One week later, the City Clerk called him back to say he could in fact submit other proof of residency, but by then, Martinez was unable to collect the requisite number of signatures by the city deadline and had already announced his support for a new candidate, Jorge Lerma. On a phone call with Radar, he noted that on a personal level, “It really made me feel that once again the system is pushing me away from something I really wanted to do… but when they called me back, I was really upset because it changed the trajectory of my career as I had already aligned myself to run.”


Lerma, who announced his candidacy upon learning Martinez was unable to run, is a longtime Latino education advocate and veteran educator. He is endorsed by the three school board members who voted no towards an appointment: Davis, Hutchinson, and Thompson. Conversely, Ritzie-Hernandez is endorsed by the three school board members who voted yes towards an appointment: Brouhard, Williams, and Bachelor.

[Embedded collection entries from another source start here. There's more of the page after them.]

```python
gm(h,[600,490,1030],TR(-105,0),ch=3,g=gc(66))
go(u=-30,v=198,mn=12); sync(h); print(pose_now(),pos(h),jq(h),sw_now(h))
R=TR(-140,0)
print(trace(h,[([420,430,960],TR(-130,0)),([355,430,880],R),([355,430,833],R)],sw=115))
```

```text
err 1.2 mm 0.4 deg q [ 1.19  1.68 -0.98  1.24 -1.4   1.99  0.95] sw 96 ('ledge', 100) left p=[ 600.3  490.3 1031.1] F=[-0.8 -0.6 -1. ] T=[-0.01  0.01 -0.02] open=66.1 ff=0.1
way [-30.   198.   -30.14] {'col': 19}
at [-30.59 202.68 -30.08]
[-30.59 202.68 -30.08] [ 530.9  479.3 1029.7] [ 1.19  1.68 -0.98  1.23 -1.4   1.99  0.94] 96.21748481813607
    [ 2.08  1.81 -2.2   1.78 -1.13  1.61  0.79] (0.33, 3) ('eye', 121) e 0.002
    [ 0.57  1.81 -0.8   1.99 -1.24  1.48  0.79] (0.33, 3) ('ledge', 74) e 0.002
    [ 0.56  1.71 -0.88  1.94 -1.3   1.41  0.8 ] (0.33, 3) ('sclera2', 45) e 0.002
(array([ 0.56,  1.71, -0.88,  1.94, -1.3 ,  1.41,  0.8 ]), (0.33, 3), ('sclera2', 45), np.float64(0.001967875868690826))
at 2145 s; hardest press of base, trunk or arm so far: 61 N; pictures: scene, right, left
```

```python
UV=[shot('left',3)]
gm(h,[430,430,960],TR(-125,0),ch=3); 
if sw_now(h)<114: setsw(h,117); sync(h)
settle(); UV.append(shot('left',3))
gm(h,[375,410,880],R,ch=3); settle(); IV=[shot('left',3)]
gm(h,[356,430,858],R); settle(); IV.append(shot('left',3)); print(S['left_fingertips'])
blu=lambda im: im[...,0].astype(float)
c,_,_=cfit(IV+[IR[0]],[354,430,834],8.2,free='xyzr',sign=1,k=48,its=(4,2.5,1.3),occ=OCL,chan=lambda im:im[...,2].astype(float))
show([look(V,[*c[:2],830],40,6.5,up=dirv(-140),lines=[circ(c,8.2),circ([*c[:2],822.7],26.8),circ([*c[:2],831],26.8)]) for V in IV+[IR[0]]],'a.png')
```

However, the City Clerk failed to inform Lerma and Ritzie-Hernandez that their signatures needed to be from voters in the old D5 boundaries, not the new, redistricted ones from 2022 that caused Hutchinson to run for D4 director in the first place. The Alameda County Registrar determined that since both candidates had collected signatures within the wrong boundaries, and the voting deadline had already passed, both candidates were disqualified from the race. Realizing their mistake that resulted in zero candidates for D5, and after already misinforming Martinez months prior, the City Clerk announced that both Lerma and Ritzie Hernandez could run.


After six months of errors and confusion, the D5 school board election will take place on November 7th 2023.